Coverity Releases Security Spotlight Report on Critical Security Defects in Open Source Projects
Coverity, Inc announced the release of its latest Coverity Scan Project Spotlight, which analyzed the security defects detected by its open source software scanning service. In conjunction with the release of the report, Coverity also announced that it would enhance the Coverity Scan service by including the Coverity Security Advisor solution to the service so projects can now find critical Open Web Application Security Project (OWASP) Top 10 issues. The service has also been expanded to now include C# open source projects.

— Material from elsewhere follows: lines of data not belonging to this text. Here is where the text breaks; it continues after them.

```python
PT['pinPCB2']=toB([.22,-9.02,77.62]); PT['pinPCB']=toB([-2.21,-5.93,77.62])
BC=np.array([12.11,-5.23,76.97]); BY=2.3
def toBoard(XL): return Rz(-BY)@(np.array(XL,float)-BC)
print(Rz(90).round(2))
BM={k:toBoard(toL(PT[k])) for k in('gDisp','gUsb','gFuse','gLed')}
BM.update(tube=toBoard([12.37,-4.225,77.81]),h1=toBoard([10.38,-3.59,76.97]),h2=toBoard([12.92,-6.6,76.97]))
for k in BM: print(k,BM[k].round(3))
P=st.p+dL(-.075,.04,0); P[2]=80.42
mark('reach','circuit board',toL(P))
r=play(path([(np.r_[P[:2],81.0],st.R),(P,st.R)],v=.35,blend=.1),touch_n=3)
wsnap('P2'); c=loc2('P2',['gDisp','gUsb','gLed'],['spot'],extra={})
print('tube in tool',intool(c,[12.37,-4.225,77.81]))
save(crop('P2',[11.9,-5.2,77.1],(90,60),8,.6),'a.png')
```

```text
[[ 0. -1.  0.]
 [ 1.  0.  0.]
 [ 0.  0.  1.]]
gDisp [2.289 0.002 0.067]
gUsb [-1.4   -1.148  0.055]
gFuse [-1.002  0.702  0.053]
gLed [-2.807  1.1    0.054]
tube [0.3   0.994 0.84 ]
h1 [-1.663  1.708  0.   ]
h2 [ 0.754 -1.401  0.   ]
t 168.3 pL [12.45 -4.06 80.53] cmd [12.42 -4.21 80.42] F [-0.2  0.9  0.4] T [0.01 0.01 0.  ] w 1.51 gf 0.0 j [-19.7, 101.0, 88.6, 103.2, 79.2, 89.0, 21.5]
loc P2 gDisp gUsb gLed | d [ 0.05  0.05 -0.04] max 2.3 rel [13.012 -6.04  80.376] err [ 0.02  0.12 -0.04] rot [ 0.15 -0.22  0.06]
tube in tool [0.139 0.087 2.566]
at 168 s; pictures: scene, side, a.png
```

Recent high-profile vulnerabilities in open source code, including Shellshock, the OpenSSL Heartbleed and GoToFail vulnerabilities, have highlighted the importance of code quality and security for organizations. The Coverity Scan Security Spotlight identifies several common defects and exposures (CVEs) in open source code, and identifies that the GoToFail vulnerability could have been detected in Scan.
Since the inception of the Coverity Scan service in 2006, Coverity has enabled open source projects to find and fix critical security issues, including buffer overflows, integer overflows, and format string errors in C/C++ code. With today's announcement, the company is now enabling Java developers to find and fix security issues in their software code, including all of the OWASP Top 10 and other web application security issues.

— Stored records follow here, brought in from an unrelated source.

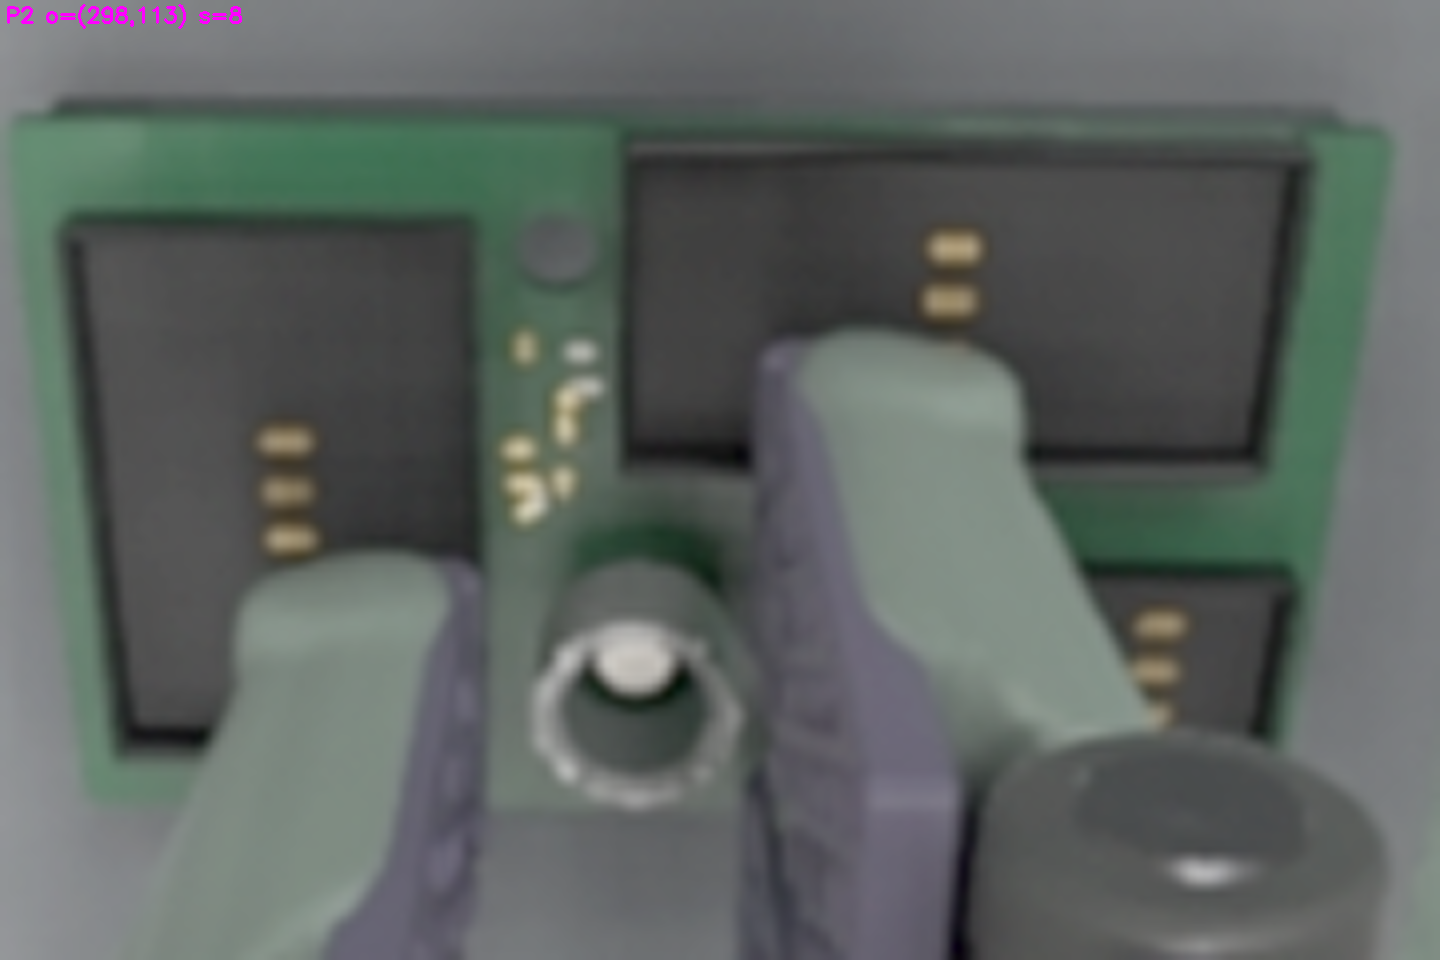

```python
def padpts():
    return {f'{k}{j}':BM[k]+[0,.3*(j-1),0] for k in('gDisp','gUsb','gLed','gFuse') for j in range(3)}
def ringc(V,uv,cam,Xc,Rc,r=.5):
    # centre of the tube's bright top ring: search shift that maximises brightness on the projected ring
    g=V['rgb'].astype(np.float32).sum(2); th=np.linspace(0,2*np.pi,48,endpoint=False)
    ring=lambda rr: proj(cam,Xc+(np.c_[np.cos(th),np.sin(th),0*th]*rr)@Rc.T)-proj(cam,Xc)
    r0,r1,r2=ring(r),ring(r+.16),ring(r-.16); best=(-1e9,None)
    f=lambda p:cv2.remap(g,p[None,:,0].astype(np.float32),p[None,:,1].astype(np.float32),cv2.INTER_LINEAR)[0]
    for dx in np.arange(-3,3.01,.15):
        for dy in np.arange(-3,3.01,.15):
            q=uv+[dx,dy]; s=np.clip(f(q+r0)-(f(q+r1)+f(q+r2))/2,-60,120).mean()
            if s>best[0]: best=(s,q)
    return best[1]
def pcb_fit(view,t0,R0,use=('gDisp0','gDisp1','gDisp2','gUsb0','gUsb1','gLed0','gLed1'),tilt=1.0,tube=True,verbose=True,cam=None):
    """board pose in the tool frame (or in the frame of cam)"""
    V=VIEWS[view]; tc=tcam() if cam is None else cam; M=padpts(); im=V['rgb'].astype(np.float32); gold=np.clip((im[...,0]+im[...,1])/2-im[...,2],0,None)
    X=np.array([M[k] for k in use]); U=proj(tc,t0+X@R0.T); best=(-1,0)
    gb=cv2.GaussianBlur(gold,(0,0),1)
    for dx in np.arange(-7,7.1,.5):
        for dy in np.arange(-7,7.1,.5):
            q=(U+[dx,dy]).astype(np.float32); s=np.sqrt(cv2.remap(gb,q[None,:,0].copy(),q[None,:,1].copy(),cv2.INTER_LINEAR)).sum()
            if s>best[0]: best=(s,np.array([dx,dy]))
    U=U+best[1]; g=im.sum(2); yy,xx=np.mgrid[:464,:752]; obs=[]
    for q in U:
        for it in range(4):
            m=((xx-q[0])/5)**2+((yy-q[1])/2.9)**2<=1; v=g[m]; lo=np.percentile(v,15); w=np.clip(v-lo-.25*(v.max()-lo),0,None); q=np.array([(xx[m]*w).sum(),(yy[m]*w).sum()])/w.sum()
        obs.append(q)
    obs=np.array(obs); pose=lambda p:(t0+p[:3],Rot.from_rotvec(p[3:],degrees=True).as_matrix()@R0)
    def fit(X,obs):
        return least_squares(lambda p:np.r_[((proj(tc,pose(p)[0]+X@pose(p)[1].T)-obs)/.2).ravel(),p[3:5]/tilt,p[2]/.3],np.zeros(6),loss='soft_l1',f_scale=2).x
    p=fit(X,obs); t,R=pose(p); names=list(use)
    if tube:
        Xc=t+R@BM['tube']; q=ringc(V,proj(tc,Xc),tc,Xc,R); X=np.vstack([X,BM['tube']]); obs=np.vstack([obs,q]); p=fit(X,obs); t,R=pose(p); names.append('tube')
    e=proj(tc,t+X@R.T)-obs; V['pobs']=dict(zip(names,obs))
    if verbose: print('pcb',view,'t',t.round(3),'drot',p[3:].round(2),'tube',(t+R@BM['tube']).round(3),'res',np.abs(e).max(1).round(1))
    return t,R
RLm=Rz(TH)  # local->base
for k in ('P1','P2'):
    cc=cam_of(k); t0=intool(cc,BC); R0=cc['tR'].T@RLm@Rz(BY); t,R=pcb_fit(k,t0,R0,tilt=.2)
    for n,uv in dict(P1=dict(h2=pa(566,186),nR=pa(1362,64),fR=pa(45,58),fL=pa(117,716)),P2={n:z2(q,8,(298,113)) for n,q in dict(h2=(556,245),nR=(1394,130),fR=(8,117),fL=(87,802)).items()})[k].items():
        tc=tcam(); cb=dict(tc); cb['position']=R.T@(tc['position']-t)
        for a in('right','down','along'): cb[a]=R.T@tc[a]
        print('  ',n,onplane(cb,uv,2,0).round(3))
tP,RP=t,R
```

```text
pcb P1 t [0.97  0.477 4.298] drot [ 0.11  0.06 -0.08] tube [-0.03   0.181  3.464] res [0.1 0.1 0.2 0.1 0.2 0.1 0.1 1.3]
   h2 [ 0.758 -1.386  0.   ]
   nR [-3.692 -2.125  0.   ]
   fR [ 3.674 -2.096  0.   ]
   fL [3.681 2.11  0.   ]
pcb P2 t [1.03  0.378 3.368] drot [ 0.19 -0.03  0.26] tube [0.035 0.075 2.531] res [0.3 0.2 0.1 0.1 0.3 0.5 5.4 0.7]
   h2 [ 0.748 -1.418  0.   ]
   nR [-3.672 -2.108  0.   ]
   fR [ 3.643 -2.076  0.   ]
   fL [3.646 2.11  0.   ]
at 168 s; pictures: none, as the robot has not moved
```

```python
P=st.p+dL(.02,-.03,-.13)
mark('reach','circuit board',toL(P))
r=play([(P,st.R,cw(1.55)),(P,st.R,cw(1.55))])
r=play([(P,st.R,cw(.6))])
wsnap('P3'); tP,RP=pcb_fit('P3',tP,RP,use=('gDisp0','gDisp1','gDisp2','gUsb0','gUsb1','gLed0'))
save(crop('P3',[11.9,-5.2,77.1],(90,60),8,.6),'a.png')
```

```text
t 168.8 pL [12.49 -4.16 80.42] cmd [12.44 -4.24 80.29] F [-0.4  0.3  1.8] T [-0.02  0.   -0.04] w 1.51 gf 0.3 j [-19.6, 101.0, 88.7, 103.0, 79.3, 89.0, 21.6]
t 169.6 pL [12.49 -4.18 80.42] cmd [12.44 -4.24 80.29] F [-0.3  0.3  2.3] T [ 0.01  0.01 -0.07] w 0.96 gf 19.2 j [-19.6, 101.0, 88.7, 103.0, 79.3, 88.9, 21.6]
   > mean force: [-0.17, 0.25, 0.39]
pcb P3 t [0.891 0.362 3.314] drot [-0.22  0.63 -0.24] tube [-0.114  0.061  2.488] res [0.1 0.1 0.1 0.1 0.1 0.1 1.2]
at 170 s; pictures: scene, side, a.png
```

The OWASP Top 10 presents the most critical threat to open source code. In the short time since Coverity Scan has been able to detect web application security defects in Java, the service has identified 688 OWASP Top 10 issues in 37 open source projects, including big data, network management, and blog server projects. The following are the specific number of OWASP Top 10 issues found:
Item |
Description |
Number of Issues Found |
A1 |
Injection |
135 |
A2 |
Broken Authentication and Session Management |
43 |
A3 |
Cross-site Scripting (XSS) |
139 |
A4 |
Insecure Direct Object References |
210 |
A5 |
Security Misconfiguration |
10 |
A6 |
Sensitive Data Exposure |
8 |
A7 |
Missing Function Level Access Control |
4 |
A8 |
Cross-Site Request Forgery (CSRF) |
139 |
A9 |
Using Components with Known Vulnerabilities |
NA |
A10 |
Unvalidated Redirects and Forwards |
0 |
"The road to application quality and security starts in development," said Zack Samocha, senior director of products at Coverity. "With three major security issues related to open source code defects this year, it's imperative that open source developers design code security into their projects starting as early as possible and utilize security experts to help them understand vulnerable areas in the code and potential attack vectors. Open source developers should leverage some of the best practices for application security employed by proprietary projects such as using static analysis and conducting regular security audits."

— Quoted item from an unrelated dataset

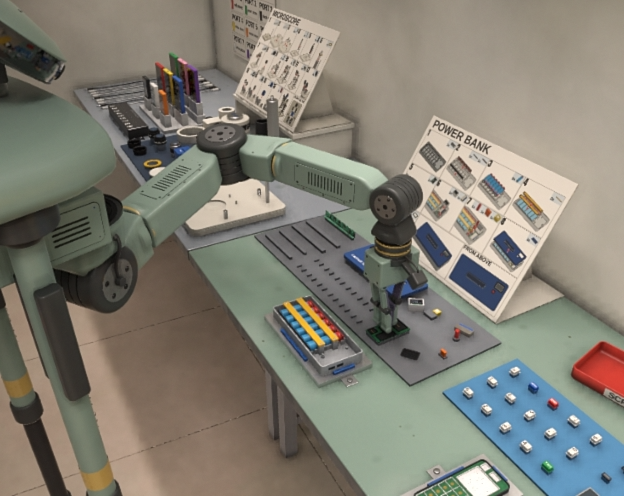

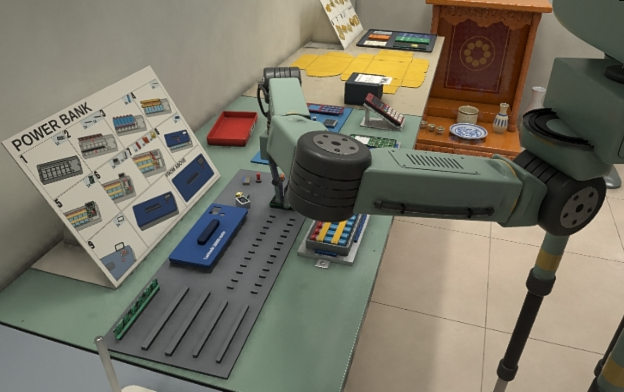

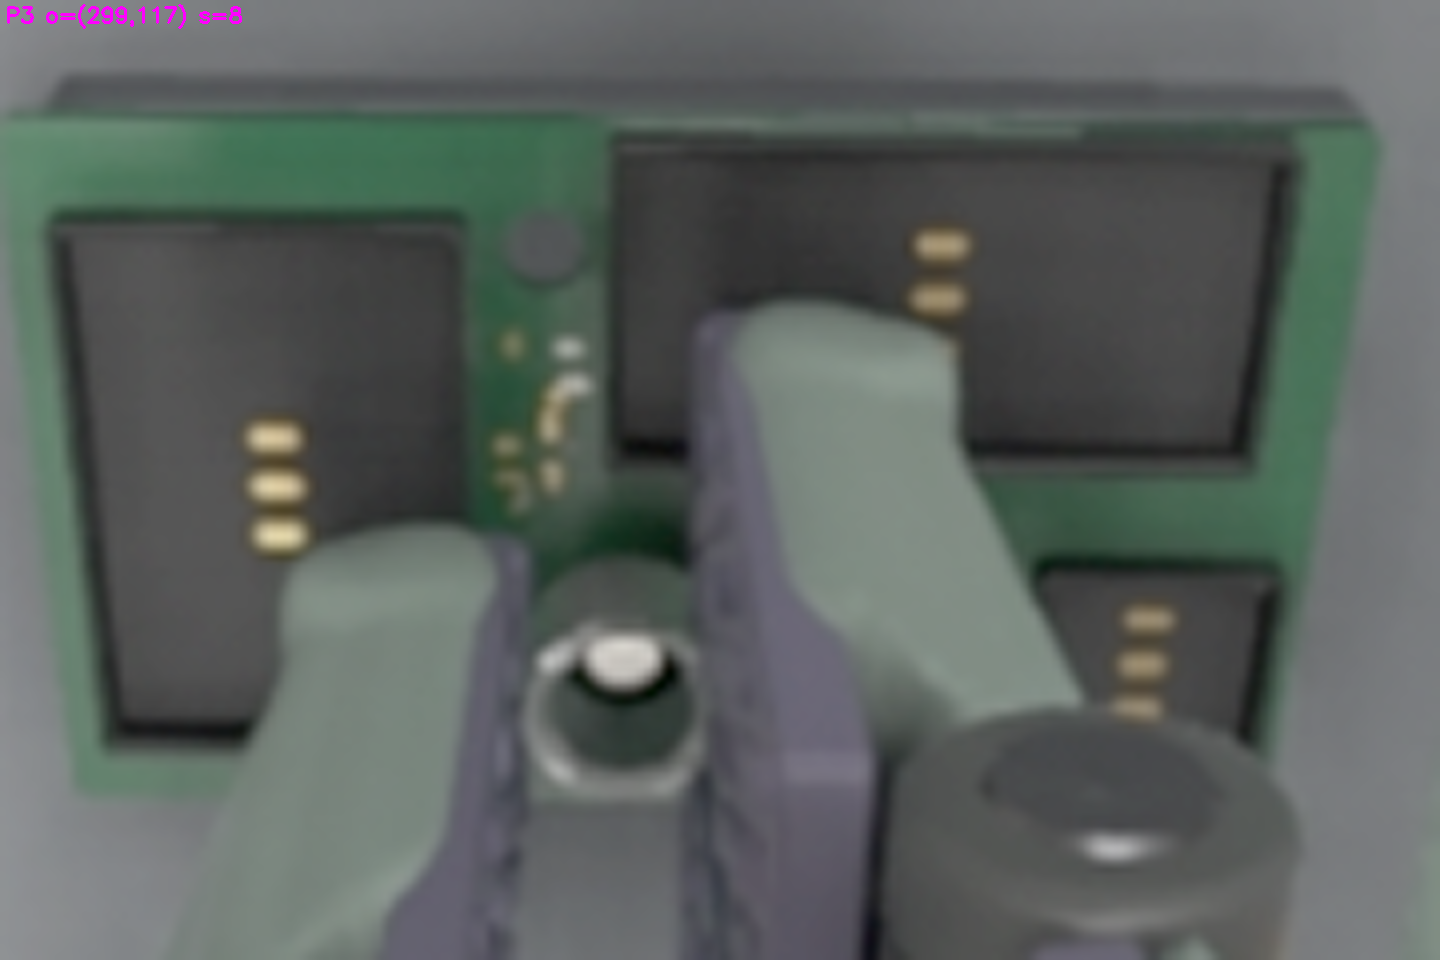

During the past eight years, the Coverity Scan service has analyzed several hundreds of millions of lines of code from more than 1,500 open source projects – including C/C++ projects such as NetBSD, FreeBSD, LibreOffice and Linux, and Java projects such as Apache Hadoop, HBase and Cassandra. The Scan service has helped developers find and fix more than 94,000 defects since 2006. Nearly 50,000 defects were fixed in 2013 alone – the largest single number of defects fixed in a single year by Scan users. More than 11,000 of these defects were fixed by the four largest projects in the service: NetBSD, FreeBSD, LibreOffice and Linux.